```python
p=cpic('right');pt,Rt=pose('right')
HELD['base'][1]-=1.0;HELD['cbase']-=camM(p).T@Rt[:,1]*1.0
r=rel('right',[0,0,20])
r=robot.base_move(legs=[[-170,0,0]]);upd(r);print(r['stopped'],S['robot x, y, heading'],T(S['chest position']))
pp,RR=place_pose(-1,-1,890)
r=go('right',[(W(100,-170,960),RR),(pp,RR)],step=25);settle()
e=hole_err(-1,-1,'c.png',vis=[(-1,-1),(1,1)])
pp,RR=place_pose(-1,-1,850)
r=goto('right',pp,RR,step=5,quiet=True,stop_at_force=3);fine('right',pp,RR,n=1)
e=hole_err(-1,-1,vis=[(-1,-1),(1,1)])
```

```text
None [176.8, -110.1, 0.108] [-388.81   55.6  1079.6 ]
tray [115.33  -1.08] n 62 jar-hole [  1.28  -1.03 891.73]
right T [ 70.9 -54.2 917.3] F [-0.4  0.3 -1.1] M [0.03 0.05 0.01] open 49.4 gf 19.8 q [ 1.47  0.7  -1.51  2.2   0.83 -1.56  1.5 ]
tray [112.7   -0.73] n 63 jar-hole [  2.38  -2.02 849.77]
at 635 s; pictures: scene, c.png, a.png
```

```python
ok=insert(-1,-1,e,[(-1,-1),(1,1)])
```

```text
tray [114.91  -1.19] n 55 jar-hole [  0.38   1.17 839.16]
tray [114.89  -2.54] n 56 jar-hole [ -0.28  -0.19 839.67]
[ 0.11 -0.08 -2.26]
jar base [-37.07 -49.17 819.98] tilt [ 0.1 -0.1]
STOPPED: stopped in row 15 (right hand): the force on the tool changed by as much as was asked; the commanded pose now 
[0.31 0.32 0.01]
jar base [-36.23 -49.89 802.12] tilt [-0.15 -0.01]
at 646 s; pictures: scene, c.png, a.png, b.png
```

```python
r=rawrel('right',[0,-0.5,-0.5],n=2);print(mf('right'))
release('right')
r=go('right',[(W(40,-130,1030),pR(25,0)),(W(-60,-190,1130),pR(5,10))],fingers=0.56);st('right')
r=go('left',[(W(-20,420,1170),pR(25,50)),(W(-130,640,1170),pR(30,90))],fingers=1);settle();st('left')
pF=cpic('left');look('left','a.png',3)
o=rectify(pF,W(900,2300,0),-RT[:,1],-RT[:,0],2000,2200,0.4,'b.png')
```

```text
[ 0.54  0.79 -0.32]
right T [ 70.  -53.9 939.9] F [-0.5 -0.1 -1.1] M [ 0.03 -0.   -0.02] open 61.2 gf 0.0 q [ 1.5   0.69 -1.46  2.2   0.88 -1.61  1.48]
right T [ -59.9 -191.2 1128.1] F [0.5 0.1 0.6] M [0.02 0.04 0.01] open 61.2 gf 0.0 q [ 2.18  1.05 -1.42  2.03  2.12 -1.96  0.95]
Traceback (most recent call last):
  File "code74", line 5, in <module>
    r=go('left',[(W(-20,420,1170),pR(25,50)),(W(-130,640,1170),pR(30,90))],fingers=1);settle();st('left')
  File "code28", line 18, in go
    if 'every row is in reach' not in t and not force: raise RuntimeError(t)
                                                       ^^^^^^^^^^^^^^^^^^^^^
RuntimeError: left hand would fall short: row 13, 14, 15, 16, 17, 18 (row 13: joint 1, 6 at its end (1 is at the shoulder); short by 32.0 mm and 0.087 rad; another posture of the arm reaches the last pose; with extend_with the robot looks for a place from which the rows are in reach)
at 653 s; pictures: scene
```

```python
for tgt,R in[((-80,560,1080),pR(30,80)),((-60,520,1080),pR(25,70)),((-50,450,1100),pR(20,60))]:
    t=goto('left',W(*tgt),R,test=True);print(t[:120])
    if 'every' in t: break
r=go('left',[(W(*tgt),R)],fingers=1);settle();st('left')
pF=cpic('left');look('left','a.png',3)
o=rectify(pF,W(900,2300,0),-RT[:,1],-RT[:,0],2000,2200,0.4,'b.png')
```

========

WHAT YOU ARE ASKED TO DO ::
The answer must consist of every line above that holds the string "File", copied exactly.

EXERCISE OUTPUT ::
  File "code74", line 5, in <module>
  File "code28", line 18, in go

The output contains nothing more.